Youssefi: Let’s discuss the message, not the messenger

Late into a family Shabbat dinner, someone dropped a Trump bomb, and a couple of people spoke in the U.S. president’s favour. I objected that, in addition to every other problem, Donald Trump has shown himself to be anti-Semitic, or to at least hold anti-Semitic views.

I elaborated with a recent example, when Trump, in speaking to the Israeli American Council’s National Summit, repeated anti-Semitic tropes about Jews and money, telling the audience that while they may not like him, they will be his biggest supporters, because they don’t want to pay higher taxes. In the president’s apparent view, I said, Jews care exclusively about financially enriching themselves at the expense of everyone and everything else. Had the same words, I added, been spoken by someone else – say Barack Obama – they would be immediately dubbed by most Jews as anti-Semitic (many Jewish groups, did, in fact, condemn the president’s message).

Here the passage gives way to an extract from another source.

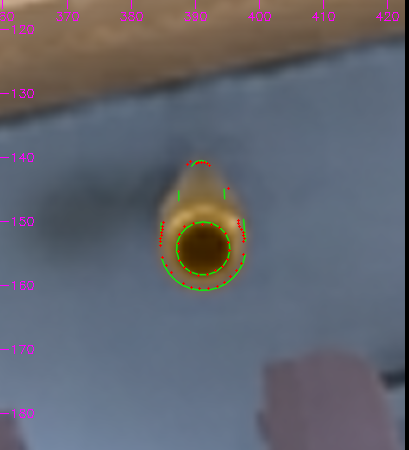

But Trump too often gets a pass.

The response to my missive at the Shabbat table was not to evaluate Trump’s message. It had nothing to do with content. Instead, the validity of my conclusion was challenged with a question: “Have you ever, in your life, voted Conservative?”

When I hear things like that, I fear democracy is in danger. We need to be more vigilant. 

Increasingly, public and private political discourse, including among Jews, is not really about facts, evidence, or policies. It is about personalities. The audience does not judge the validity of arguments or the truthfulness of a claim by the facts and evidence the speaker relates, but by the ideology of that speaker. Truth and accuracy are not determined by what is said, but by who says it.

At the Shabbat table, it mattered not what I said, and whether what I said was, in fact, true. It did not even matter what Trump said. All that my critics needed to know in order to invalidate my claim was where I leaned politically. Anything I say about Trump, even if true, is dismissed because I lean to the left.

This has become a common and acceptable mode of reasoning.

I experienced a similar incident on Facebook recently. Someone posted an article about an executive order signed by Trump, one supposedly intended to help Jewish students on campus. I commented that Trump is not a friend of the Jews, that his actions and values were contrary to Jewish values, and that he panders to anti-Semites.

The response boiled down to a dismissal of my argument with an attack on my presumed political ideology: “I suspect your post stems from the fact that you lean to the left and simply cannot handle the fact (like the Democrats with the impeachment witch hunt) that he is actually president,” one person responded.

I’m progressive, therefore I am wrong.

Why debate the usefulness of bike lanes, when you can dismiss its advocates by calling them “pinkos?” Why rationally discuss the pros and cons of student union fees, when you can label its proponents “Marxists?” Why deal with the substance of allegations that a president may have invited foreign intervention into electoral matters, when you can call any inquiry a “witch hunt” and throw in Jews as the perpetrators?

Now, I am not saying that those who identify as liberal or left-wing are immune to the same kind of tactic. As readers of this paper are well aware, we have increasingly seen the label “Zionist” used by some on the left to demonize people discussing Israeli-Palestinian relations, or even used to disparage a request for kosher food on campus. I believe that these instances often have something more sinister at heart, and that they too present a threat to democracy.

This fusion – or rather, confusion –of political leanings with the validity of a person’s claims and opinions is dangerous for several reasons. It obstructs civil, evidence-based discussion. It blinds us to reasonable criticisms of those whom we support, and results in our ignoring and excusing the wrongdoings of those leaders. Consequently, we do not hold our leaders accountable.

And it is not surprising that we increasingly conflate a person’s political leanings with the legitimacy of their arguments. After all, we are merely mirroring the absurdity of the conversation of some of our politicians and media personalities. 

Undermining an argument by attacking the speaker is not new in politics,but it does seem to be a growing phenomenon. Its proliferation and acceptance as a compelling means of dismissing an actual fact or argument is an alarming threat. It should concern us, and urge us to teach our children to separate evidence from opinions, fact from fiction. 

We need to assess allegations and facts objectively, refrain from knee-jerk dismissals that do not fit our preferred narrative. Let’s hold commentators and politicians who use inflammatory rhetoric accountable. It’s time to reclaim our right– our responsibility – to substantiate events, words, and facts, for ourselves. When the struggle to determine and search for the truth ends, so does democracy.